残る一つはサン達四人を囲むように展開された大規模な結界。

「くそっ!」

即座に羅刹が結界を展開させるサンを倒すべく真空波をその刃から放ったが、ユートが発動させた真空呪法に威力を相殺された。

「あなた方の相手は僕達がさせてもらう」

ユートは静かな迫力を瞳に湛えながら宣言した。

セインは全力で飛翔呪法を発動させていた。

早く行かなければ死霊使いの姿を見失ってしまう。このすぐ先には大きな村や街が点在するのだ。

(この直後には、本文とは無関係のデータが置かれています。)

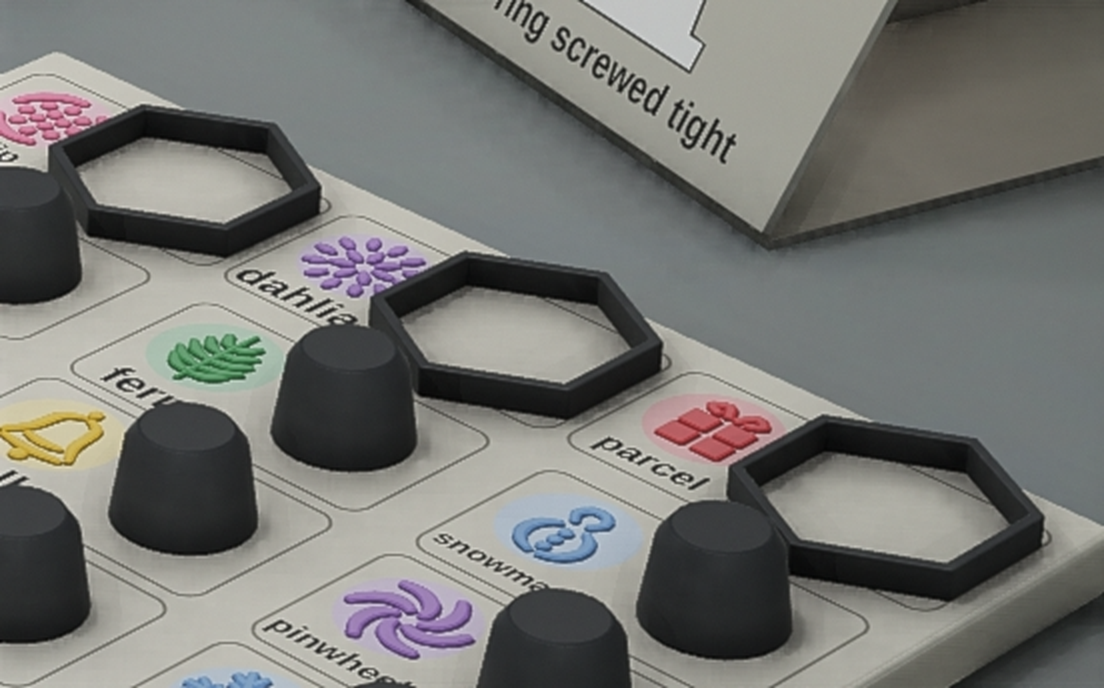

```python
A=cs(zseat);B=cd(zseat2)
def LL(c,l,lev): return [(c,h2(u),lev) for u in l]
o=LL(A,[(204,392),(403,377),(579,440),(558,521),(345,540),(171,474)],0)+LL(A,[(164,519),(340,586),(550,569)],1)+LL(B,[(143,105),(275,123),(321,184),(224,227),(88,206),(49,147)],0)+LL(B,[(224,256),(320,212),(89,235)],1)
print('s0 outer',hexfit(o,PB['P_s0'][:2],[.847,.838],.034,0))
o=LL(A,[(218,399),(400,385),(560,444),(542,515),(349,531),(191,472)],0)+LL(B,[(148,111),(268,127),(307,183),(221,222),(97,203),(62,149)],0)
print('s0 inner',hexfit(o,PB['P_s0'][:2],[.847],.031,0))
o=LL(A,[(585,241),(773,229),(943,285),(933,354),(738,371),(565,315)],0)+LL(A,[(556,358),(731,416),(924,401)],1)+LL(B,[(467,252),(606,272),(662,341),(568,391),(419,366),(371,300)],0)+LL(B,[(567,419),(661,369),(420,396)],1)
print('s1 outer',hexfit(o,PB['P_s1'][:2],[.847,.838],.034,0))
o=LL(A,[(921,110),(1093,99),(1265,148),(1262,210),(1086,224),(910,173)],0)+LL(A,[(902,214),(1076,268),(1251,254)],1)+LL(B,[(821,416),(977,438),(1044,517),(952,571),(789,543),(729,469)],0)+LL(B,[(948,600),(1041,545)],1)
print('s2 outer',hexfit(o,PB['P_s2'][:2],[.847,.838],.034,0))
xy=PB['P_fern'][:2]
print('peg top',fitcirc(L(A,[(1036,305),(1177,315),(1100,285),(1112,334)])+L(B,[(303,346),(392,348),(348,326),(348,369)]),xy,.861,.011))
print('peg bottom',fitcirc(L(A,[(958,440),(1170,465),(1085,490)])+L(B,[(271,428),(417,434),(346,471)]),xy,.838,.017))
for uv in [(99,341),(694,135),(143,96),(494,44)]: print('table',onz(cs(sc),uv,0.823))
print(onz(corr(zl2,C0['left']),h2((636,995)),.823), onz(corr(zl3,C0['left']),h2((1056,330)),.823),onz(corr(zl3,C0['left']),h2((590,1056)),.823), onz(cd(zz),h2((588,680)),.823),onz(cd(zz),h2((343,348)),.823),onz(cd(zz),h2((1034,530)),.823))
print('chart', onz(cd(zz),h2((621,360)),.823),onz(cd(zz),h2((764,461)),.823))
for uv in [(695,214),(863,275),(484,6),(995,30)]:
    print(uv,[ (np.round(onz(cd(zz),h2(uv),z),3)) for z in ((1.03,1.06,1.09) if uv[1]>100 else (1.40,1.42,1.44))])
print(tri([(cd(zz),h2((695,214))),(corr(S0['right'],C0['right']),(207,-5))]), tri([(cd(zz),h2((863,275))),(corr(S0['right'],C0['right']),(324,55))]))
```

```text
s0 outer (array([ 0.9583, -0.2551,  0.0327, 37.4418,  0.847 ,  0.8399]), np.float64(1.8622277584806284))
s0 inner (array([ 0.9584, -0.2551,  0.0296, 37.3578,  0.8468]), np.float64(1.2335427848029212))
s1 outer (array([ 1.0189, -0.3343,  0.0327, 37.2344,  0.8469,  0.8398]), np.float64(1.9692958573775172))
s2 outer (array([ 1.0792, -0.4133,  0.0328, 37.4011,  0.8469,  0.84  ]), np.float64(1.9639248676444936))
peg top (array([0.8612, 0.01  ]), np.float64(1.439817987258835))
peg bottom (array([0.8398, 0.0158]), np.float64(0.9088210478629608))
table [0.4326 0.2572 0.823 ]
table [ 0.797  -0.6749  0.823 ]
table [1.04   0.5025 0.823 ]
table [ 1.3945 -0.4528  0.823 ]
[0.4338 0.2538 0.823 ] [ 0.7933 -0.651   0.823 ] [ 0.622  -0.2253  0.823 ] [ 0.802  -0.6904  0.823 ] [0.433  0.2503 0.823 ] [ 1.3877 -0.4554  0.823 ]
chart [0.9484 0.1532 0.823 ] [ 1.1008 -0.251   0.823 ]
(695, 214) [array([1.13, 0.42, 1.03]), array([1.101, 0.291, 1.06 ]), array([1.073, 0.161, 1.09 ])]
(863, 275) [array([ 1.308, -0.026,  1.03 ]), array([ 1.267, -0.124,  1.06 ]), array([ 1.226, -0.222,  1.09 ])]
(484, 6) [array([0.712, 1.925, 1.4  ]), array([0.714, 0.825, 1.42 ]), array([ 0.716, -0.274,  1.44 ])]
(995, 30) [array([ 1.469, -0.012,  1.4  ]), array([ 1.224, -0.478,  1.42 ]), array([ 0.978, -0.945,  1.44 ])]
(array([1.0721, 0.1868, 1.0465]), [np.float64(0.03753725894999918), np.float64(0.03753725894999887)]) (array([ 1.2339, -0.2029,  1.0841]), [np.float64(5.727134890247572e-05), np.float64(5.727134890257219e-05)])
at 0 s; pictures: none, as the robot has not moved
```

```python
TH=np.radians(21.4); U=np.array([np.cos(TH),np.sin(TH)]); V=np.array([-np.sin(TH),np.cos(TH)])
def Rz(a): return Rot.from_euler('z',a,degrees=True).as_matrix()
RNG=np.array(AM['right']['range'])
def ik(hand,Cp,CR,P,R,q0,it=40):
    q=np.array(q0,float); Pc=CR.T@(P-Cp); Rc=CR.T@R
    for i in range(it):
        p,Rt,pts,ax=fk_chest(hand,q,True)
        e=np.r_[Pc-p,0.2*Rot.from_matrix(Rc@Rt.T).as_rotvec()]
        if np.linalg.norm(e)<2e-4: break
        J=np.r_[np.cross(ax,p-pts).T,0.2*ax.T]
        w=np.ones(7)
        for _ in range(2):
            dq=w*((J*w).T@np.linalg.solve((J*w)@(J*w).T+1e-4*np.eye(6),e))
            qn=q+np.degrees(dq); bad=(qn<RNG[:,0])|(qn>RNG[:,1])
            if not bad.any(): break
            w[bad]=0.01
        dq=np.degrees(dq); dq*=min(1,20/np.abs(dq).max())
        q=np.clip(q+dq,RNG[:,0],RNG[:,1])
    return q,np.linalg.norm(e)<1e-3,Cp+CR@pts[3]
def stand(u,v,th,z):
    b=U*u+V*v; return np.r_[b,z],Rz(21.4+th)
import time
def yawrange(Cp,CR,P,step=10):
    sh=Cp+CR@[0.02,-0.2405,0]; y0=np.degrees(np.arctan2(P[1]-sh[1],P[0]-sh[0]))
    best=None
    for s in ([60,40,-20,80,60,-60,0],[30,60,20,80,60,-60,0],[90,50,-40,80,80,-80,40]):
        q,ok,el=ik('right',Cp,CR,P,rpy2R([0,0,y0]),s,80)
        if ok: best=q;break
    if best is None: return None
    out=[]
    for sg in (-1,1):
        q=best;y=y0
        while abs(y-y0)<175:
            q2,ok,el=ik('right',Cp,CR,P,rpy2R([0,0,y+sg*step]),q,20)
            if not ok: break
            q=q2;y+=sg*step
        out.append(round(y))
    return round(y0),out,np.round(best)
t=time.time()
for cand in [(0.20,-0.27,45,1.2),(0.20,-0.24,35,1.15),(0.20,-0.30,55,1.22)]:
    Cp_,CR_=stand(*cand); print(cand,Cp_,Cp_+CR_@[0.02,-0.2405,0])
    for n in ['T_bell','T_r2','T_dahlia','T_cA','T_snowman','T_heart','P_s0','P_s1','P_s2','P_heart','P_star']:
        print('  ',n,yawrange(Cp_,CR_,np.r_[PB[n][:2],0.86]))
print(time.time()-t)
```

一刻も早く、『死霊使い』を抹殺し、二人のもとに戻らないとユート等の命が危ない。あの二人はそれほどの相手だ。それに加えて半数の部下達だけで『死霊使い』を足止めするにも限界がある。

この作戦はユートが提案したものだ。

セインは問答無用で却下しようとしたが、

『これだけ部下を犠牲にして、自分だけ安全な策を取る訳にはいかないだろう、セイン?』

この一言で何も言えなくなってしまった。

それにこの方法以外では『死霊使い』に逃げ切られる可能性が非常に高い。

(……間に合ってくれっ!)

セインは焦燥に駆られながら、飛び続けた。